First published in two parts between 1869 and 1870, An Old Fashioned Girl follows Polly, a simple country girl, during two visits to the big city of Boston. Polly’s stay with the rich and sophisticated Shaw family shows her that flashy clothes and loud personalities are the characteristics by which many frivolous city folk are judged. Polly in turn teaches her city friends that simplicity and honesty are the things that really matter.
First published in 1905, Elizabeth von Arnim no doubt wrote Princess Priscilla’s Fortnight as a fairy tale for her children’s amusement. It tells the story of Priscilla, a popular and celebrated German princess, who grows tired of her lavish and pampered life. Through the instruction of her mentor, Herr Fritzing, she learns there is a wide and varied world outside the castle walls, and she yearns to escape. The marriage proposal of an eligible prince makes Priscilla realize that if she wants to escape the life she secretly detests, now is the time.
Short stories have to be good to drag me away from my beloved novels and Katherine Mansfield’s short stories are very good indeed. This selection stories includes some set in Europe and others set in Mansfield’s native New Zealand. I particularly like the New Zealand stories and these include “The Garden Party”, “Her First Ball”, and “Prelude”. Mansfield’s style is to show and not tell, and many of her stories have a dark or ominous twist which left this reader longing to know more.
First published in 1880, this second novel in the “Mr.
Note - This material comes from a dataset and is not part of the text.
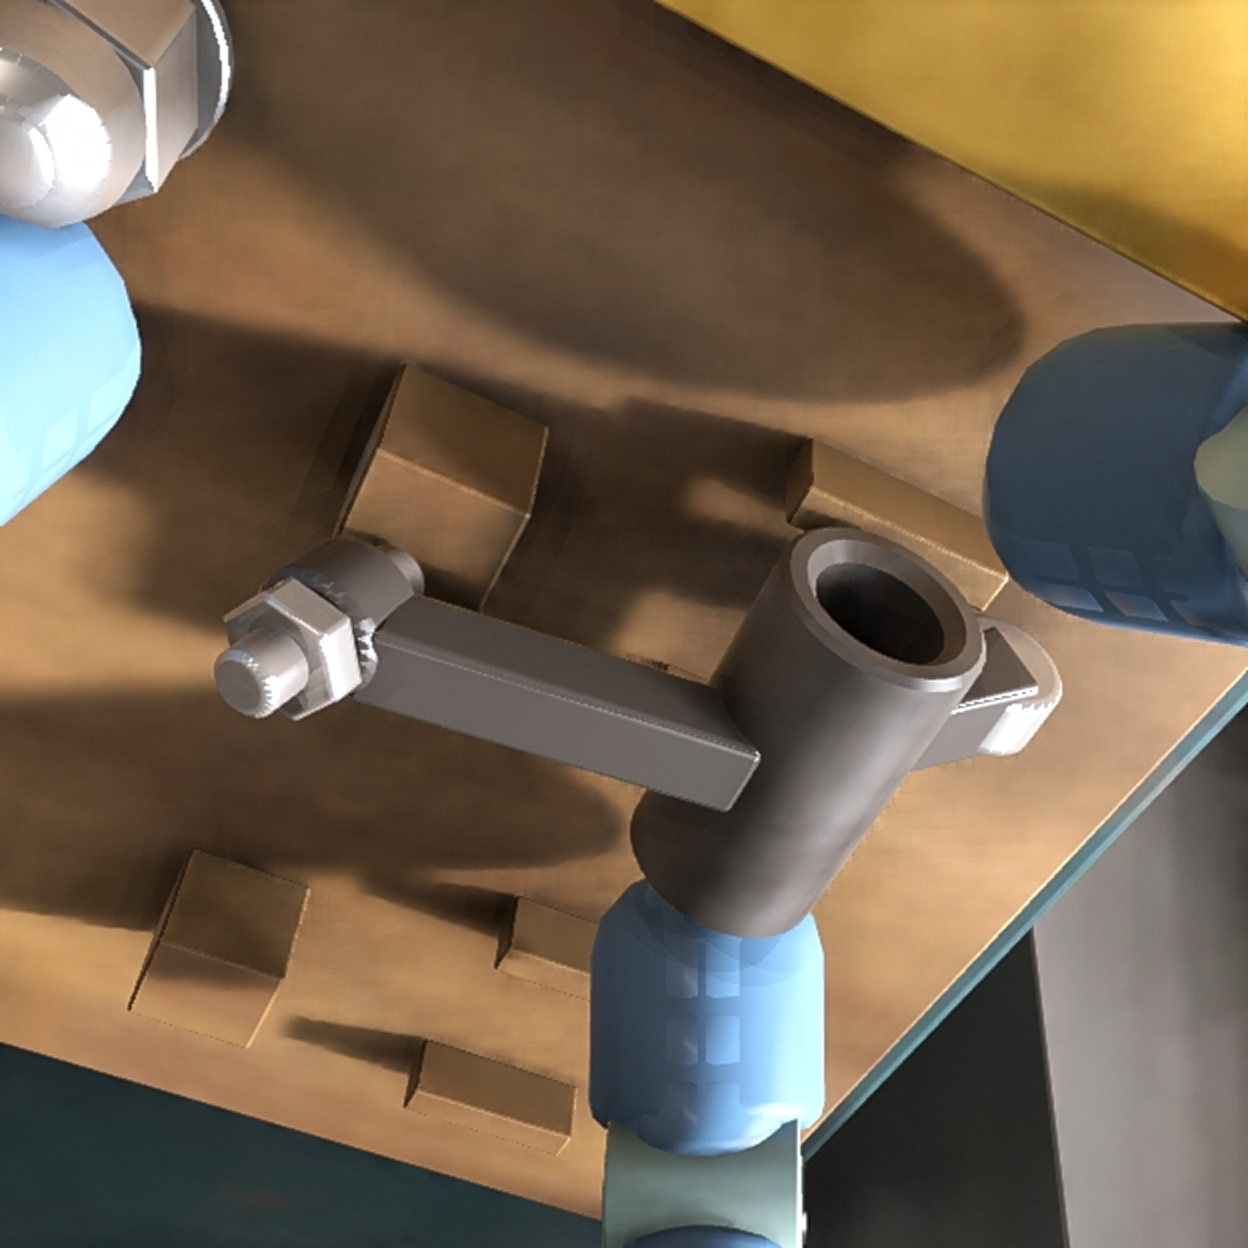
Gryce” series lays out two apparently unrelated mysteries to which Mr. Gryce assigns “Q” to investigate. Green introduced Q in The Leavenworth Case as rather a shadowy character who gets the job done in spite of, or more likely because of, his strangeness. The Leavenworth Case has been Anna Katharine Green’s best-known and best-selling novel. However, owing to the storytelling prowess of Q and a compelling story-within-a-story told by Holman Blake, A Strange Disappearance was for this reader even more enjoyable than the first.